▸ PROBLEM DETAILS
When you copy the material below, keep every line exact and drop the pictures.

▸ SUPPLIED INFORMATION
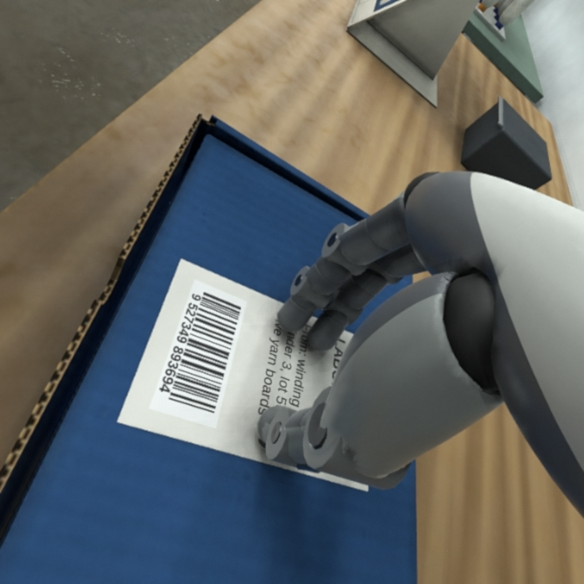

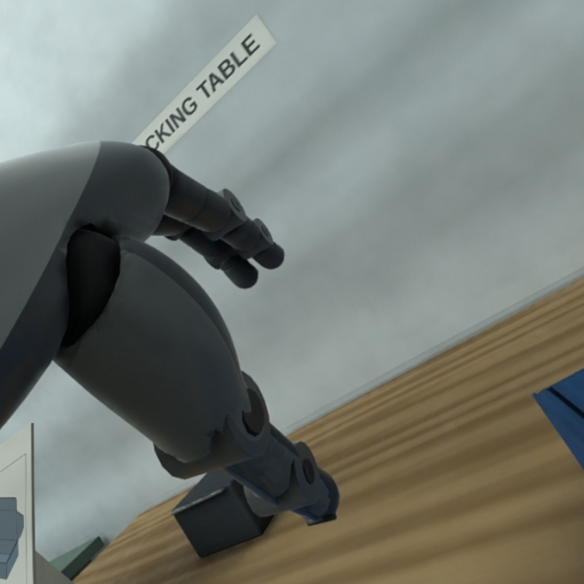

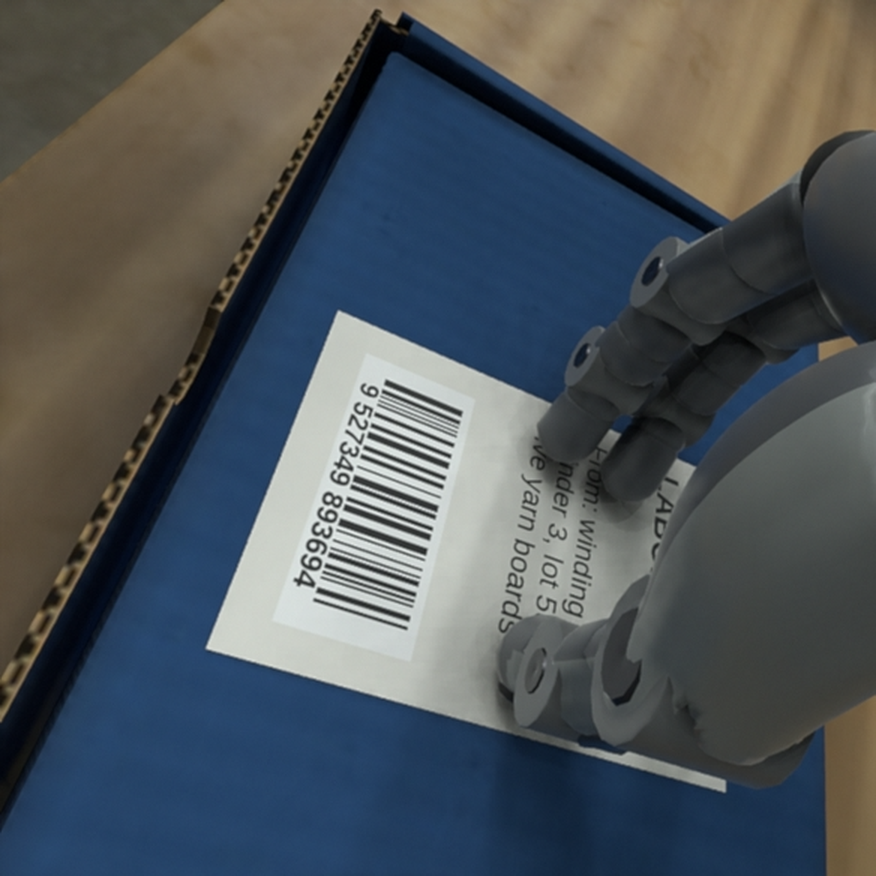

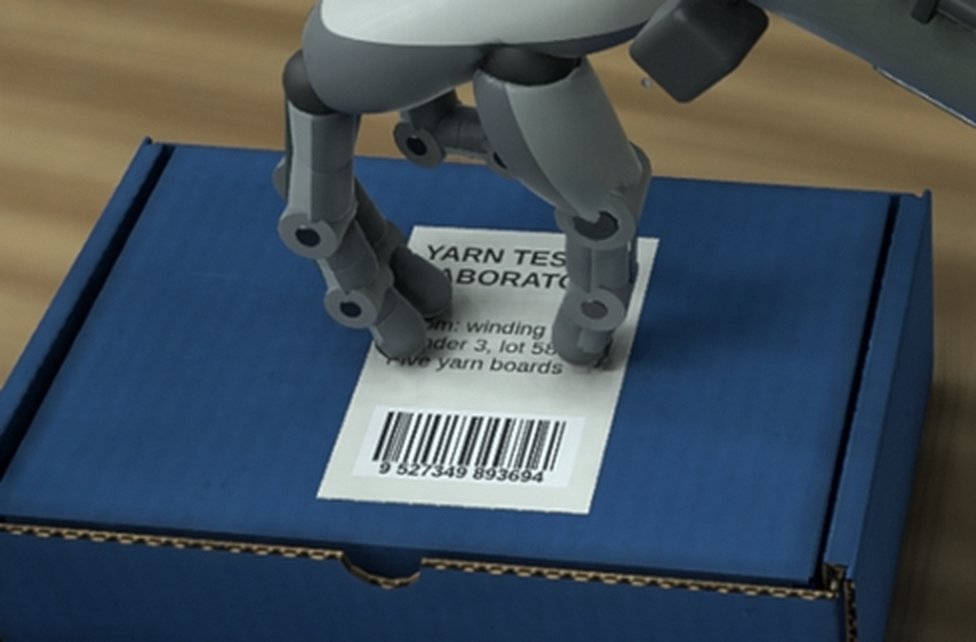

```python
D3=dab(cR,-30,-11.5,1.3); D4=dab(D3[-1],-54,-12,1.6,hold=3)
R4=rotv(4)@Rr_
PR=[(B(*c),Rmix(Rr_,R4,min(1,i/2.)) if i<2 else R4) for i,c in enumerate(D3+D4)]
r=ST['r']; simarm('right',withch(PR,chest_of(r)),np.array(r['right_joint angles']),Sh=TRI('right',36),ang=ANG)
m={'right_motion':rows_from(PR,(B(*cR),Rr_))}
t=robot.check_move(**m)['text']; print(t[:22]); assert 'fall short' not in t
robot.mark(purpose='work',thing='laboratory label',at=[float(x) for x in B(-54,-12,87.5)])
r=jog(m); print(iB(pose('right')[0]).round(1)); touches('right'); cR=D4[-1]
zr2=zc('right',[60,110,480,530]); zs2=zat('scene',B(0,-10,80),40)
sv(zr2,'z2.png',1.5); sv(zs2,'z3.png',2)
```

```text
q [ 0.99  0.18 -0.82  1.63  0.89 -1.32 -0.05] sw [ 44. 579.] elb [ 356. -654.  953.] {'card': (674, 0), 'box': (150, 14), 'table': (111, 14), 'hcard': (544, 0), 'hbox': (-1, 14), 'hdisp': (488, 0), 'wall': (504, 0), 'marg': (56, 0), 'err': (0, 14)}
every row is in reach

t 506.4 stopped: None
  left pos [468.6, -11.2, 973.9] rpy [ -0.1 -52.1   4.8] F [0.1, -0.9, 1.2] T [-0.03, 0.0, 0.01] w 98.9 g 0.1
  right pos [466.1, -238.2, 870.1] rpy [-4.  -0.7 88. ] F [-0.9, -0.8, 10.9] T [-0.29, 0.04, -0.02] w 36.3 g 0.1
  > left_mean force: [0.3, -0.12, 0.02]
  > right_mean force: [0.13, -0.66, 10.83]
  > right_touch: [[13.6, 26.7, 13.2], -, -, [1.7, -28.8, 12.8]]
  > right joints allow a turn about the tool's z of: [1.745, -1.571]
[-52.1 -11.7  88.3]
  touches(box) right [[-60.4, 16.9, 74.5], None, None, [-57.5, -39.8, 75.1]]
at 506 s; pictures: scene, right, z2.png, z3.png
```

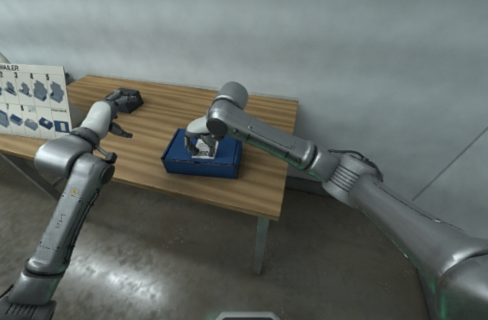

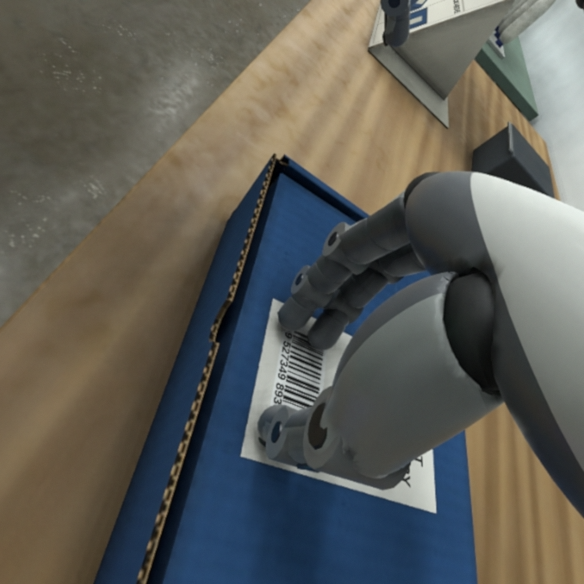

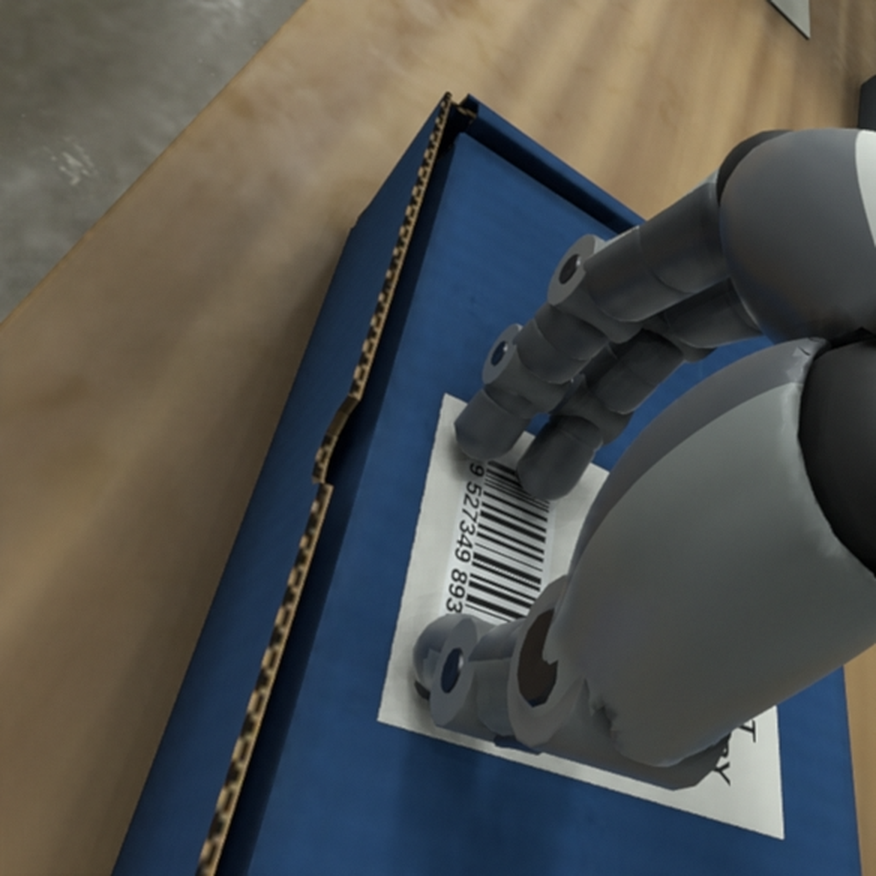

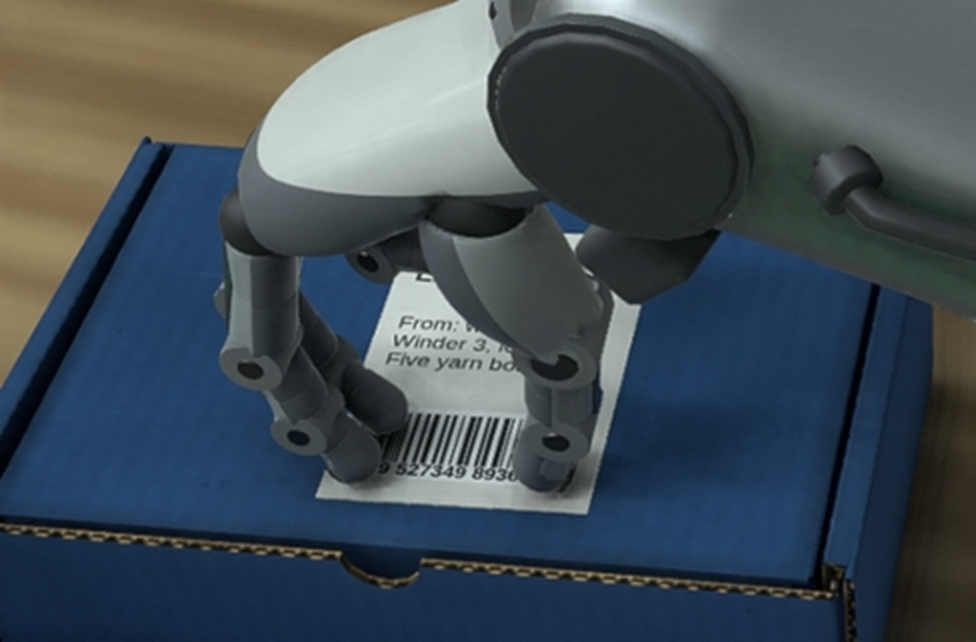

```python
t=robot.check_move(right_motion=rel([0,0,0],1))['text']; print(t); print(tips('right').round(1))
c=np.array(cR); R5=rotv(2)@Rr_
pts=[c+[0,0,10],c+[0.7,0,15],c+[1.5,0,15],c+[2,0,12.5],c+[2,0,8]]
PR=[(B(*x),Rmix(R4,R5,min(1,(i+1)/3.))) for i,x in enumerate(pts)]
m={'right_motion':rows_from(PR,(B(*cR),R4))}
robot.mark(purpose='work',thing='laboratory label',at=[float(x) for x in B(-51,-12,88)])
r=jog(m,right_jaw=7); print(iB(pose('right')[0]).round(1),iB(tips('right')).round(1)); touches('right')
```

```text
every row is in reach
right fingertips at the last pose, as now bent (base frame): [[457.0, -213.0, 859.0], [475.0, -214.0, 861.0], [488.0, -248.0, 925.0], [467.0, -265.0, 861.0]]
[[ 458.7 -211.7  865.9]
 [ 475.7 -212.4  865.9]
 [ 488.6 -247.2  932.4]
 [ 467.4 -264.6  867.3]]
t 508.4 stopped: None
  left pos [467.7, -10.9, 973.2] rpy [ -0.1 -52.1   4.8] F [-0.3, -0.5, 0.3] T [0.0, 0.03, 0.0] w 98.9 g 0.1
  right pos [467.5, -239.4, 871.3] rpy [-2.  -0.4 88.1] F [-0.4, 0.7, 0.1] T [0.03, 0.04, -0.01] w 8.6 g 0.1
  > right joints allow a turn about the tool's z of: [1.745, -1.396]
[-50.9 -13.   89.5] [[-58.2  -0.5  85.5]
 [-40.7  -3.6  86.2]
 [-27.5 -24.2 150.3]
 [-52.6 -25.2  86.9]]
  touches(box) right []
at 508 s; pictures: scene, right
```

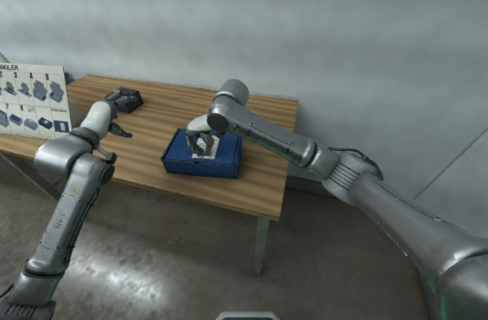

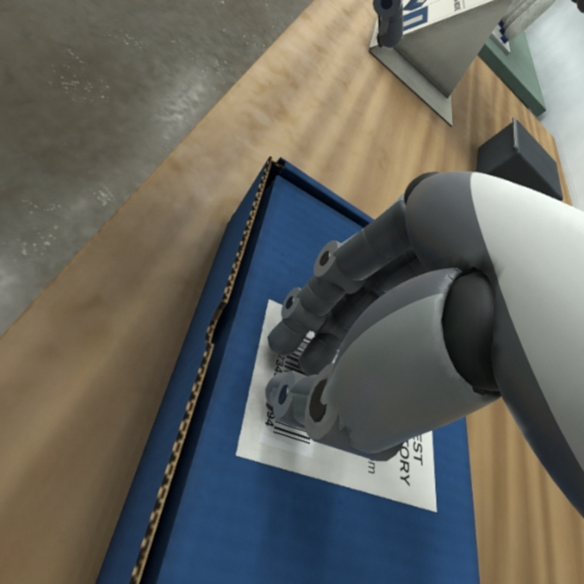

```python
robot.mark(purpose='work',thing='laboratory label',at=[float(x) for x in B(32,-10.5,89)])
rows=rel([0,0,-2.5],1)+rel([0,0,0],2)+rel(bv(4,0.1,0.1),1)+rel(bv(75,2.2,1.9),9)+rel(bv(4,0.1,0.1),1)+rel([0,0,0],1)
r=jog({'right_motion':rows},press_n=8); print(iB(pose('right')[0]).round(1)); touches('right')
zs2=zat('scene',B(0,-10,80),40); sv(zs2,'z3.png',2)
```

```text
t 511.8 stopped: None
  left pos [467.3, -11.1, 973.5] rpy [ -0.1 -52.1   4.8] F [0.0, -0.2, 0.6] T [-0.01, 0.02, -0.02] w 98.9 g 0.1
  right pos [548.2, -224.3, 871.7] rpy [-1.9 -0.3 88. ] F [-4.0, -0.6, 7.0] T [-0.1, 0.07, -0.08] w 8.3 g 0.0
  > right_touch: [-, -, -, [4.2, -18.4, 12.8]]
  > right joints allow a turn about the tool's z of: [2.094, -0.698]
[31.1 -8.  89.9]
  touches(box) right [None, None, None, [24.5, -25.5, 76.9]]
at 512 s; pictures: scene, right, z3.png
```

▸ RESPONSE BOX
```python
D3=dab(cR,-30,-11.5,1.3); D4=dab(D3[-1],-54,-12,1.6,hold=3)
R4=rotv(4)@Rr_
PR=[(B(*c),Rmix(Rr_,R4,min(1,i/2.)) if i<2 else R4) for i,c in enumerate(D3+D4)]
r=ST['r']; simarm('right',withch(PR,chest_of(r)),np.array(r['right_joint angles']),Sh=TRI('right',36),ang=ANG)
m={'right_motion':rows_from(PR,(B(*cR),Rr_))}
t=robot.check_move(**m)['text']; print(t[:22]); assert 'fall short' not in t
robot.mark(purpose='work',thing='laboratory label',at=[float(x) for x in B(-54,-12,87.5)])
r=jog(m); print(iB(pose('right')[0]).round(1)); touches('right'); cR=D4[-1]
zr2=zc('right',[60,110,480,530]); zs2=zat('scene',B(0,-10,80),40)
sv(zr2,'z2.png',1.5); sv(zs2,'z3.png',2)
```

```text
q [ 0.99  0.18 -0.82  1.63  0.89 -1.32 -0.05] sw [ 44. 579.] elb [ 356. -654.  953.] {'card': (674, 0), 'box': (150, 14), 'table': (111, 14), 'hcard': (544, 0), 'hbox': (-1, 14), 'hdisp': (488, 0), 'wall': (504, 0), 'marg': (56, 0), 'err': (0, 14)}
every row is in reach

t 506.4 stopped: None
  left pos [468.6, -11.2, 973.9] rpy [ -0.1 -52.1   4.8] F [0.1, -0.9, 1.2] T [-0.03, 0.0, 0.01] w 98.9 g 0.1
  right pos [466.1, -238.2, 870.1] rpy [-4.  -0.7 88. ] F [-0.9, -0.8, 10.9] T [-0.29, 0.04, -0.02] w 36.3 g 0.1
  > left_mean force: [0.3, -0.12, 0.02]
  > right_mean force: [0.13, -0.66, 10.83]
  > right_touch: [[13.6, 26.7, 13.2], -, -, [1.7, -28.8, 12.8]]
  > right joints allow a turn about the tool's z of: [1.745, -1.571]
[-52.1 -11.7  88.3]
  touches(box) right [[-60.4, 16.9, 74.5], None, None, [-57.5, -39.8, 75.1]]
at 506 s; pictures: scene, right, z2.png, z3.png
```





```python
t=robot.check_move(right_motion=rel([0,0,0],1))['text']; print(t); print(tips('right').round(1))
c=np.array(cR); R5=rotv(2)@Rr_
pts=[c+[0,0,10],c+[0.7,0,15],c+[1.5,0,15],c+[2,0,12.5],c+[2,0,8]]
PR=[(B(*x),Rmix(R4,R5,min(1,(i+1)/3.))) for i,x in enumerate(pts)]
m={'right_motion':rows_from(PR,(B(*cR),R4))}
robot.mark(purpose='work',thing='laboratory label',at=[float(x) for x in B(-51,-12,88)])
r=jog(m,right_jaw=7); print(iB(pose('right')[0]).round(1),iB(tips('right')).round(1)); touches('right')
```

```text
every row is in reach
right fingertips at the last pose, as now bent (base frame): [[457.0, -213.0, 859.0], [475.0, -214.0, 861.0], [488.0, -248.0, 925.0], [467.0, -265.0, 861.0]]
[[ 458.7 -211.7  865.9]
 [ 475.7 -212.4  865.9]
 [ 488.6 -247.2  932.4]
 [ 467.4 -264.6  867.3]]
t 508.4 stopped: None
  left pos [467.7, -10.9, 973.2] rpy [ -0.1 -52.1   4.8] F [-0.3, -0.5, 0.3] T [0.0, 0.03, 0.0] w 98.9 g 0.1
  right pos [467.5, -239.4, 871.3] rpy [-2.  -0.4 88.1] F [-0.4, 0.7, 0.1] T [0.03, 0.04, -0.01] w 8.6 g 0.1
  > right joints allow a turn about the tool's z of: [1.745, -1.396]
[-50.9 -13.   89.5] [[-58.2  -0.5  85.5]
 [-40.7  -3.6  86.2]
 [-27.5 -24.2 150.3]
 [-52.6 -25.2  86.9]]
  touches(box) right []
at 508 s; pictures: scene, right
```



```python
robot.mark(purpose='work',thing='laboratory label',at=[float(x) for x in B(32,-10.5,89)])
rows=rel([0,0,-2.5],1)+rel([0,0,0],2)+rel(bv(4,0.1,0.1),1)+rel(bv(75,2.2,1.9),9)+rel(bv(4,0.1,0.1),1)+rel([0,0,0],1)
r=jog({'right_motion':rows},press_n=8); print(iB(pose('right')[0]).round(1)); touches('right')
zs2=zat('scene',B(0,-10,80),40); sv(zs2,'z3.png',2)
```

```text
t 511.8 stopped: None
  left pos [467.3, -11.1, 973.5] rpy [ -0.1 -52.1   4.8] F [0.0, -0.2, 0.6] T [-0.01, 0.02, -0.02] w 98.9 g 0.1
  right pos [548.2, -224.3, 871.7] rpy [-1.9 -0.3 88. ] F [-4.0, -0.6, 7.0] T [-0.1, 0.07, -0.08] w 8.3 g 0.0
  > right_touch: [-, -, -, [4.2, -18.4, 12.8]]
  > right joints allow a turn about the tool's z of: [2.094, -0.698]
[31.1 -8.  89.9]
  touches(box) right [None, None, None, [24.5, -25.5, 76.9]]
at 512 s; pictures: scene, right, z3.png
```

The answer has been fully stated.